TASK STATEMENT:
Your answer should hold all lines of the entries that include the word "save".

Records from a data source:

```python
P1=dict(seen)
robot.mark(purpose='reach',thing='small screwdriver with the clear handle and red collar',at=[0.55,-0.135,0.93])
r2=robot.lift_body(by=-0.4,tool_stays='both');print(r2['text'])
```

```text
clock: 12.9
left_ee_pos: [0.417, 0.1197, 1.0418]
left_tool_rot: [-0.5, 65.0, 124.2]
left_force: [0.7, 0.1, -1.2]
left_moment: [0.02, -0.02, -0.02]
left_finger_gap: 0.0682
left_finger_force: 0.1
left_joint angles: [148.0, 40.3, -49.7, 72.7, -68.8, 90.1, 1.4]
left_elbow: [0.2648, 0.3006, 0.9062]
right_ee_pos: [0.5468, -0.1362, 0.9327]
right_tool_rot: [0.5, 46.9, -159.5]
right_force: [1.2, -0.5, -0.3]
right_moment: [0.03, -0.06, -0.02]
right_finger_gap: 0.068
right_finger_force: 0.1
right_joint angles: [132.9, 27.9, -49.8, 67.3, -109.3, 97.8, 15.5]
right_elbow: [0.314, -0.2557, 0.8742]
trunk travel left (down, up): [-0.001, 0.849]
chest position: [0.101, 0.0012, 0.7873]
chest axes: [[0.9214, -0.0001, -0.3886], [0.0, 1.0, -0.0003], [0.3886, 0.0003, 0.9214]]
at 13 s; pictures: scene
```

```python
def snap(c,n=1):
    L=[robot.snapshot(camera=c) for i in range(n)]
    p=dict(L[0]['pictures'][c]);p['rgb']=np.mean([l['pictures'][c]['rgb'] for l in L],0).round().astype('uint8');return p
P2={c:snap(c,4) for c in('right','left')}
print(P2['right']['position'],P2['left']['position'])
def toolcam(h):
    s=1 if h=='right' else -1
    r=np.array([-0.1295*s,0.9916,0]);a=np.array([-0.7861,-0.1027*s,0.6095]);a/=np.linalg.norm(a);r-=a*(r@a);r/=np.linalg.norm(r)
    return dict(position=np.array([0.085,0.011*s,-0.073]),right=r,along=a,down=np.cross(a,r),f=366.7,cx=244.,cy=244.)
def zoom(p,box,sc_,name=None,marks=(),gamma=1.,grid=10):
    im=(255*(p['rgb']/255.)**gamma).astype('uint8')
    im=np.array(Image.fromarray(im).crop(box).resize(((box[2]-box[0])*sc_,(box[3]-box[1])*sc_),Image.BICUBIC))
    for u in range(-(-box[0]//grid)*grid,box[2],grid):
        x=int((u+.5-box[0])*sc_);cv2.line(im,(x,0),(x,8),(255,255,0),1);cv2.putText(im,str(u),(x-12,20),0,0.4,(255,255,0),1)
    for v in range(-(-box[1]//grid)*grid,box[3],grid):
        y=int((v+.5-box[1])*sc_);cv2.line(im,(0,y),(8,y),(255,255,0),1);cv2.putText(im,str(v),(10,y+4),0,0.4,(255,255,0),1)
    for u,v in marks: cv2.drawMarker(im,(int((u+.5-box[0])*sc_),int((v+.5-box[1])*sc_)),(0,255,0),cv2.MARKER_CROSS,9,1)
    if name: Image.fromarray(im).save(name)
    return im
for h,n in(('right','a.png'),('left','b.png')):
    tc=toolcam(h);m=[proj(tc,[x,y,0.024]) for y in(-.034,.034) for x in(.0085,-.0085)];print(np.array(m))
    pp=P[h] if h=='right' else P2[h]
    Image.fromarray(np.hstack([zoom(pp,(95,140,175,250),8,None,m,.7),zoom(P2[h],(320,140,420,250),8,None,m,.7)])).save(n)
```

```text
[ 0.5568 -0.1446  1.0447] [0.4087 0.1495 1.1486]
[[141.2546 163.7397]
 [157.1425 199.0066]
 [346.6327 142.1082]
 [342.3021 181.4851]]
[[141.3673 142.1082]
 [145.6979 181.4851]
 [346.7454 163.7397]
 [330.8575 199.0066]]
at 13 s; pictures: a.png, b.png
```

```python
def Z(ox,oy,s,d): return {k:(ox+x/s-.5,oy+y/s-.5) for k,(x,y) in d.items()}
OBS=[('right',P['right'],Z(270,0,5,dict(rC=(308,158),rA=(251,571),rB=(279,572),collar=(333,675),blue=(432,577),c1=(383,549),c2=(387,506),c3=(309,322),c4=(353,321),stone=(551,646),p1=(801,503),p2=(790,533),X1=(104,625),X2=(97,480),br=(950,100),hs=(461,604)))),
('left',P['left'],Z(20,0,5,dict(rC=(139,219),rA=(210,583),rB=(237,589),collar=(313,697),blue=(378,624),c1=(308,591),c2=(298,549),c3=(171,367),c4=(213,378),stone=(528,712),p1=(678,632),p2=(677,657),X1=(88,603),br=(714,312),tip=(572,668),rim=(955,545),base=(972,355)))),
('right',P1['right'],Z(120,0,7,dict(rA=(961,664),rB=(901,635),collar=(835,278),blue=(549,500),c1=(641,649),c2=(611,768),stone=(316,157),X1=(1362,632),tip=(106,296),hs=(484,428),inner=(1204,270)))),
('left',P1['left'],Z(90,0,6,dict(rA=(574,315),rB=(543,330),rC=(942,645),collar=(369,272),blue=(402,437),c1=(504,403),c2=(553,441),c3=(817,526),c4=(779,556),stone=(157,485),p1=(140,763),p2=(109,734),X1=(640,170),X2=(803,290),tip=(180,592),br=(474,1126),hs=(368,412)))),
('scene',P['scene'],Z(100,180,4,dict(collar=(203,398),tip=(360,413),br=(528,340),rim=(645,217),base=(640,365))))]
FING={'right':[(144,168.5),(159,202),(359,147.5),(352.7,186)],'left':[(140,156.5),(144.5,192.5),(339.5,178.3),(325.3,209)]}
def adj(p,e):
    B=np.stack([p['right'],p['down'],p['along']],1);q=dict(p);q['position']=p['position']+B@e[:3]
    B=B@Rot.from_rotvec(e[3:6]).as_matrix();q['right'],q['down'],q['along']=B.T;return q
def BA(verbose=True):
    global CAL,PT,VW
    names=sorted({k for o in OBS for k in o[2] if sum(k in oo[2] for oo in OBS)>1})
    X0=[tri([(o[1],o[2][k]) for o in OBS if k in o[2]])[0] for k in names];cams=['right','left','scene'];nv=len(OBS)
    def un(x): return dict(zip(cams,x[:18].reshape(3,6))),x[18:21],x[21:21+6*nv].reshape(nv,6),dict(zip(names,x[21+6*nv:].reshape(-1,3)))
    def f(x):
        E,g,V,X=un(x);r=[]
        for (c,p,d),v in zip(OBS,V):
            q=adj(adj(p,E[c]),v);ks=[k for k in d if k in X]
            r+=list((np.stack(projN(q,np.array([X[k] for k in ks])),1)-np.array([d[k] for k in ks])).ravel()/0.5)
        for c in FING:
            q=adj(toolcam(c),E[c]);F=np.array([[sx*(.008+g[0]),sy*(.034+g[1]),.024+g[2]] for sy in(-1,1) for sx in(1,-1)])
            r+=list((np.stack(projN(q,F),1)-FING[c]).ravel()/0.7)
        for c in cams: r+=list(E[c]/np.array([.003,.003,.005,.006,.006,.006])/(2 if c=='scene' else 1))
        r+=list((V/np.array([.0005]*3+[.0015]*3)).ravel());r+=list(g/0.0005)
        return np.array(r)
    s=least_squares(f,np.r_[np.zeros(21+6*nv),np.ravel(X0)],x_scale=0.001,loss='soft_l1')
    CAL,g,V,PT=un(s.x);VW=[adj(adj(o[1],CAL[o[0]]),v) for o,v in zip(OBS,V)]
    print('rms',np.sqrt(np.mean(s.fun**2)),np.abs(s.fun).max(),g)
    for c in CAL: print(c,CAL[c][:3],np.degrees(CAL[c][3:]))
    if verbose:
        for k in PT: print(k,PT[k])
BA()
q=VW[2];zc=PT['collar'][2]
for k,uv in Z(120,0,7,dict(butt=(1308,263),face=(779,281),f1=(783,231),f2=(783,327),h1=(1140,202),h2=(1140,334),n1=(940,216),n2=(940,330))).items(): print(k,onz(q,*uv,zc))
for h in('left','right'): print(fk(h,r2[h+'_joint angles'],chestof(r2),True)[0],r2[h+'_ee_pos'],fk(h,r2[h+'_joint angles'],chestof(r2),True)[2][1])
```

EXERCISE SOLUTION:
    if name: Image.fromarray(im).save(name)
    Image.fromarray(np.hstack([zoom(pp,(95,140,175,250),8,None,m,.7),zoom(P2[h],(320,140,420,250),8,None,m,.7)])).save(n)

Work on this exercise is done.